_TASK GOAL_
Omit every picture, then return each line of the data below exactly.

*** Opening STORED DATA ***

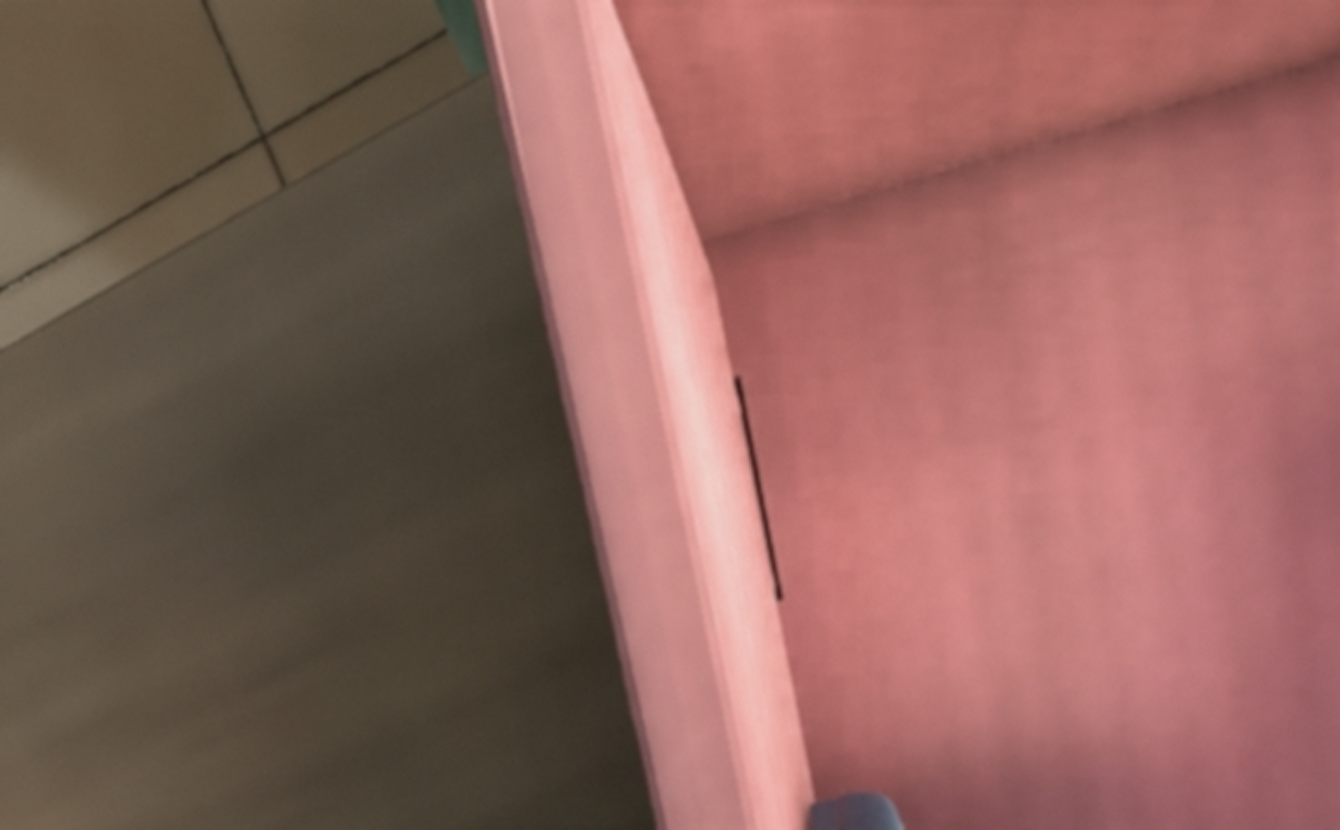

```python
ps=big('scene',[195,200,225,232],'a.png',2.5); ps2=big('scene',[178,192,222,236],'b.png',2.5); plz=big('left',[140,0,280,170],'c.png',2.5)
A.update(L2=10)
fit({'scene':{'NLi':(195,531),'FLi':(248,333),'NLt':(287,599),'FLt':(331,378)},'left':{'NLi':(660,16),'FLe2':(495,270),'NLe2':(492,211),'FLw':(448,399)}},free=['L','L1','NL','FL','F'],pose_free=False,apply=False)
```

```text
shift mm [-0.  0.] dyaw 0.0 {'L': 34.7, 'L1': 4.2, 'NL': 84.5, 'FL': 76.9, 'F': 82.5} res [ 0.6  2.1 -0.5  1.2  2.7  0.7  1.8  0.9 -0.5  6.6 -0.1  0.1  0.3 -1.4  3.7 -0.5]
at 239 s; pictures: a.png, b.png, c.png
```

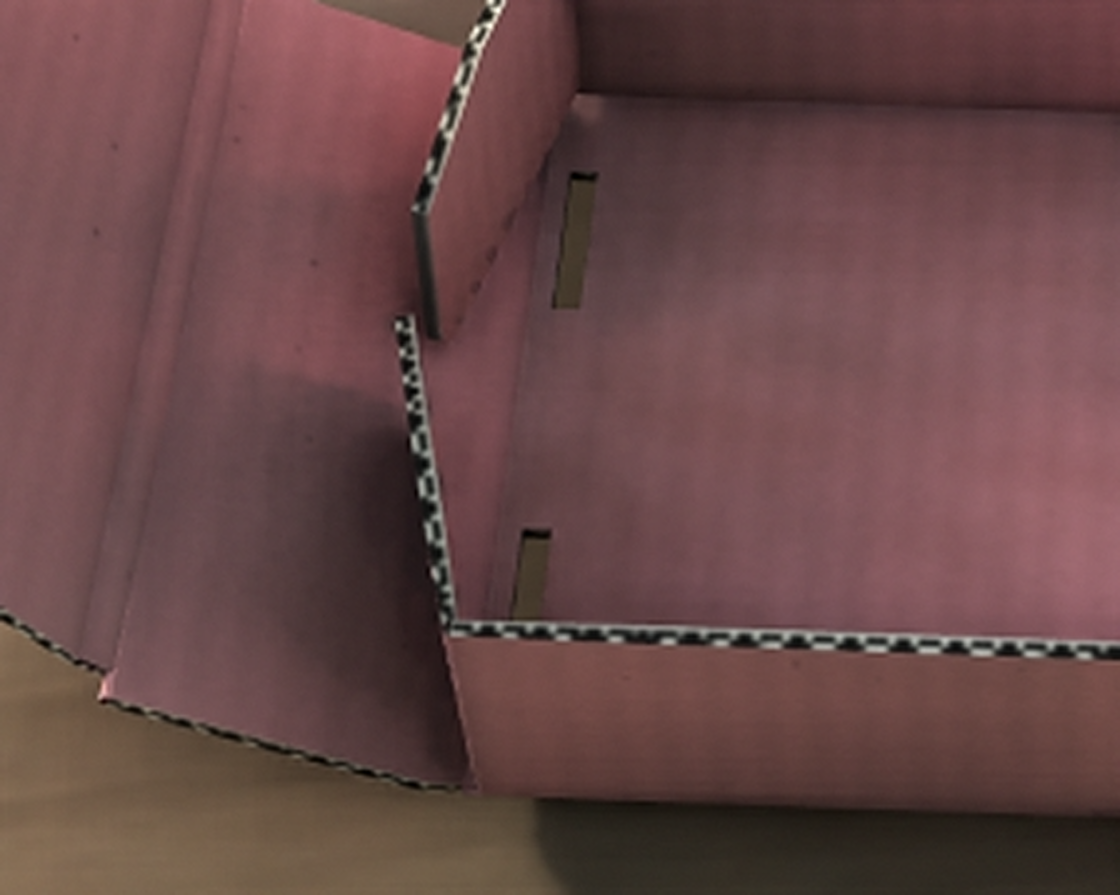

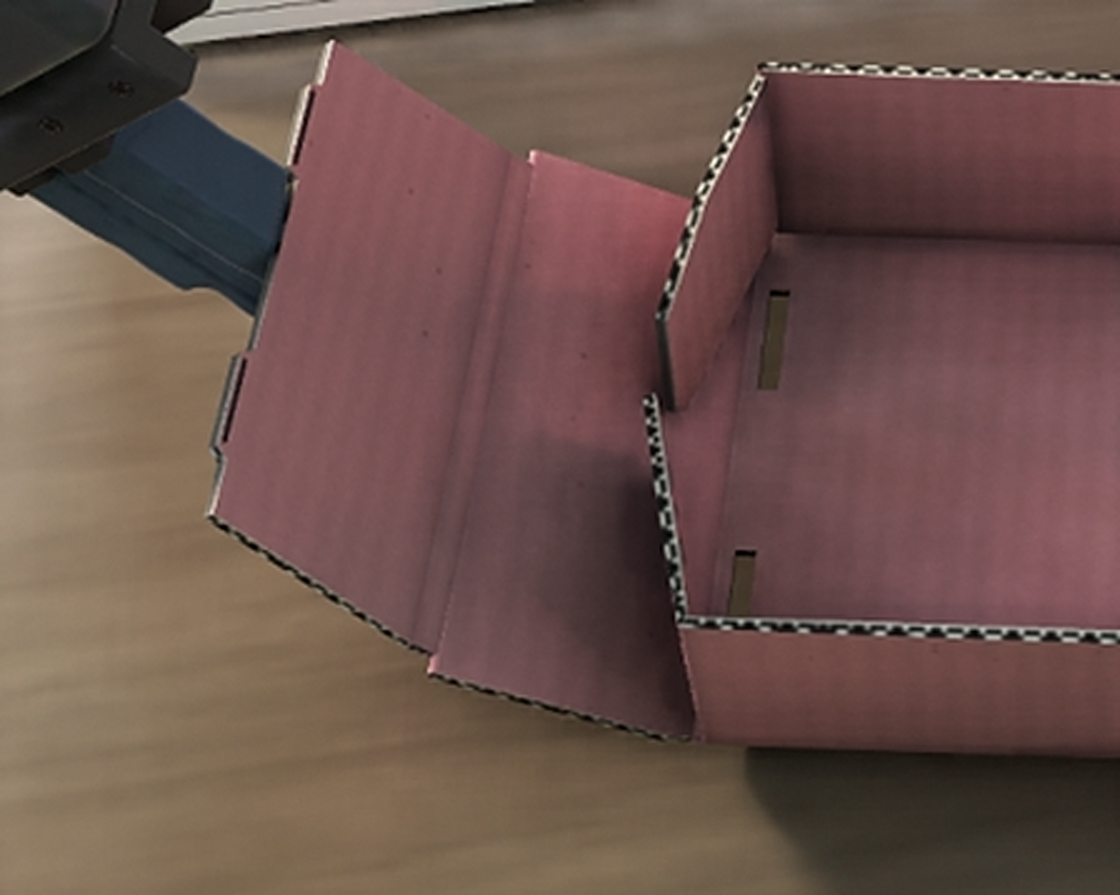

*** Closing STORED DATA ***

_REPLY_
```python
ps=big('scene',[195,200,225,232],'a.png',2.5); ps2=big('scene',[178,192,222,236],'b.png',2.5); plz=big('left',[140,0,280,170],'c.png',2.5)
A.update(L2=10)
fit({'scene':{'NLi':(195,531),'FLi':(248,333),'NLt':(287,599),'FLt':(331,378)},'left':{'NLi':(660,16),'FLe2':(495,270),'NLe2':(492,211),'FLw':(448,399)}},free=['L','L1','NL','FL','F'],pose_free=False,apply=False)
```

```text
shift mm [-0.  0.] dyaw 0.0 {'L': 34.7, 'L1': 4.2, 'NL': 84.5, 'FL': 76.9, 'F': 82.5} res [ 0.6  2.1 -0.5  1.2  2.7  0.7  1.8  0.9 -0.5  6.6 -0.1  0.1  0.3 -1.4  3.7 -0.5]
at 239 s; pictures: a.png, b.png, c.png
```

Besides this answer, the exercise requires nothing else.